A fully-intact roster with an entire season under its belt might have made a difference for the Buckeyes against Alabama, but that merits less revisitation than the bad bounces against Clemson. Ohio State didn’t play Michigan. That still feels more hollow than losing to the Crimson Tide with a skeleton crew.
(280)
Ohio State loses to Michigan for the first time in a decade, a year after the canceled date.
The Buckeyes have not earned a set of Gold Pants since 2019, and the last time they were able to hold a traditional Gold Pants ceremony Urban Meyer addressed the team.
Ohio State football been out of alignment since November 30, 2019.

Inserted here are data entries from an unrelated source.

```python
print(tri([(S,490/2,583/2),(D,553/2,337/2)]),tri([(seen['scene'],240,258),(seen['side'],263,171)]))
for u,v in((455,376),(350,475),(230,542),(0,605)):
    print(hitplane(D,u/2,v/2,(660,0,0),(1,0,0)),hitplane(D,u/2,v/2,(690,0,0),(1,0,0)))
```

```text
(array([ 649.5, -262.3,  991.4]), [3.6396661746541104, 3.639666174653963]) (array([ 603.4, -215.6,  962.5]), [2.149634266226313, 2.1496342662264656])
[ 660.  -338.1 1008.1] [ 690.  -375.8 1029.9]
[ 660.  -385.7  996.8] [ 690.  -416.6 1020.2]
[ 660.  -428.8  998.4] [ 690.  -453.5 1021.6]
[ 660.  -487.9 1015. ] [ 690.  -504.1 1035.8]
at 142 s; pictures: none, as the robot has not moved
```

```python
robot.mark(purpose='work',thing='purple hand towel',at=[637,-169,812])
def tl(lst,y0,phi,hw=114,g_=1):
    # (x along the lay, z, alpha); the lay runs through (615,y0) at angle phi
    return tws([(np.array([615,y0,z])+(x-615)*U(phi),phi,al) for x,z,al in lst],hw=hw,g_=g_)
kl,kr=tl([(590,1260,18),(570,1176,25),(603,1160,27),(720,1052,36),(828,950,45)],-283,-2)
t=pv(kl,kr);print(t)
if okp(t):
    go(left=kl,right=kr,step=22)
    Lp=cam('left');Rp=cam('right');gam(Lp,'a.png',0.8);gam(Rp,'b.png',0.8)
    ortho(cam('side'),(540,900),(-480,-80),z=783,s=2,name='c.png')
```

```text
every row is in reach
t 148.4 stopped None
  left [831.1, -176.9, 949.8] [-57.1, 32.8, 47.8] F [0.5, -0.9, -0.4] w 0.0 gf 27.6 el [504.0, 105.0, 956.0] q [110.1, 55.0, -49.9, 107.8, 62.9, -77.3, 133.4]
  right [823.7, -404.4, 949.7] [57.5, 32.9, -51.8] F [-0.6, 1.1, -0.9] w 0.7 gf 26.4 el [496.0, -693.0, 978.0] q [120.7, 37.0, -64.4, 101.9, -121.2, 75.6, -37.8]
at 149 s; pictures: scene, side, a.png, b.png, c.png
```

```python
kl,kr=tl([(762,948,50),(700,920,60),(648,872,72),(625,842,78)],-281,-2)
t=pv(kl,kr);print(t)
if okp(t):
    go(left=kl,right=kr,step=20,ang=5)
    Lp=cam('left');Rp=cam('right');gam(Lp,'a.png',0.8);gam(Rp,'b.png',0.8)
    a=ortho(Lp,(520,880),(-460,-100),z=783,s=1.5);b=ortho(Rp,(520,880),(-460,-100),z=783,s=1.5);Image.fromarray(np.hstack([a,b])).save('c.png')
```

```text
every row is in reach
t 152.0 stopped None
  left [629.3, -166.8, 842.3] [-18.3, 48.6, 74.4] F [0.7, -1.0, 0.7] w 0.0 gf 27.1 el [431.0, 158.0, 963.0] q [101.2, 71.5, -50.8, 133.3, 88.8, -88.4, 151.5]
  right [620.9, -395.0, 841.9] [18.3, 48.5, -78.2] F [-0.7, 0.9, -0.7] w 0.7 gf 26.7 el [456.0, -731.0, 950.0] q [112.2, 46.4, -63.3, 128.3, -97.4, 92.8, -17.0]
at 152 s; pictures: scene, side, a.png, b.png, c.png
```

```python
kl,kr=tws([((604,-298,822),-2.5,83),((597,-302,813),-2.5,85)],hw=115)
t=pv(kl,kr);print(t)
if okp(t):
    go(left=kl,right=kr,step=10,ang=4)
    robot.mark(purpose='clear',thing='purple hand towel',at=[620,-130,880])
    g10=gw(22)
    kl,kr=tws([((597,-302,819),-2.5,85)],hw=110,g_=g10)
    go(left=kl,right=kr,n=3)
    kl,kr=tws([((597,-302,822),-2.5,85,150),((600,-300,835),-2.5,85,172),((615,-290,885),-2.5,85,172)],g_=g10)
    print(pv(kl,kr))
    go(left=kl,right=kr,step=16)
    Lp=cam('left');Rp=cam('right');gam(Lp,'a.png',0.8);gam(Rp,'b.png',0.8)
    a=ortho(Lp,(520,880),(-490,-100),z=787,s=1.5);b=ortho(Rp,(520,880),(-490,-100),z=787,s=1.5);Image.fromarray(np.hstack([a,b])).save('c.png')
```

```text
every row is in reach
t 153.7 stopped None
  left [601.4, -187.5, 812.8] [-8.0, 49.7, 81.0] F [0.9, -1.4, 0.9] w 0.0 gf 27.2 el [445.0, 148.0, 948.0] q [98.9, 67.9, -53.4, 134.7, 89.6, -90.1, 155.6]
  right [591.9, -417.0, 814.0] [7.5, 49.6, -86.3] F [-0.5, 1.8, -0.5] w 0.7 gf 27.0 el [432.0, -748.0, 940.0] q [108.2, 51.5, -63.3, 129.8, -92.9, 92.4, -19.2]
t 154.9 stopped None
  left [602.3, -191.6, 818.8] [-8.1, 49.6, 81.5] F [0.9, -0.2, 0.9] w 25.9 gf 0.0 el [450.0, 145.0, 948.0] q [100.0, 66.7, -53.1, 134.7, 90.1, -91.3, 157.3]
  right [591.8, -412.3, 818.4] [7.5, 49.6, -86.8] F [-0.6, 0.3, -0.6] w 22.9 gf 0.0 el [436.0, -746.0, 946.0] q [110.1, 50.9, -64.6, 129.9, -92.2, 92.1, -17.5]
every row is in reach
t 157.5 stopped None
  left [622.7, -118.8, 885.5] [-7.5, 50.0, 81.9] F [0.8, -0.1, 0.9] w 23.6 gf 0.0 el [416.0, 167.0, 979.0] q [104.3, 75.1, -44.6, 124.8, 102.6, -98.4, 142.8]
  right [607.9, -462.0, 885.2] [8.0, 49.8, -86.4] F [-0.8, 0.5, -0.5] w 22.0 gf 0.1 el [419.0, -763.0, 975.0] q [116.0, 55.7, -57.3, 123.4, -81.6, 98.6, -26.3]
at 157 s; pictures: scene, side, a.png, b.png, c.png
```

One abbreviated B1G title and two major bowl wins since the pandemic began is still the envy of the conference, but Ohio State hasn't gone this many days without a win over Michigan since prior to 9/11.
There have been colder, lengthier droughts and stretches in program history. Buckeye fans are entering what is arguably a fourth gilded decade in a row and have very little to loathe in fall. The youngest ones have no concept of what sustained mediocrity is.
But in light of everything that's transpired since the morning after back in 2019, this is the warmth that could serve as symbolic closure for such a bizarre, maddening and tragic period - both during football season and all of the other ones too.
Beat Michigan, forever. It’s the most important game every year. Especially this year.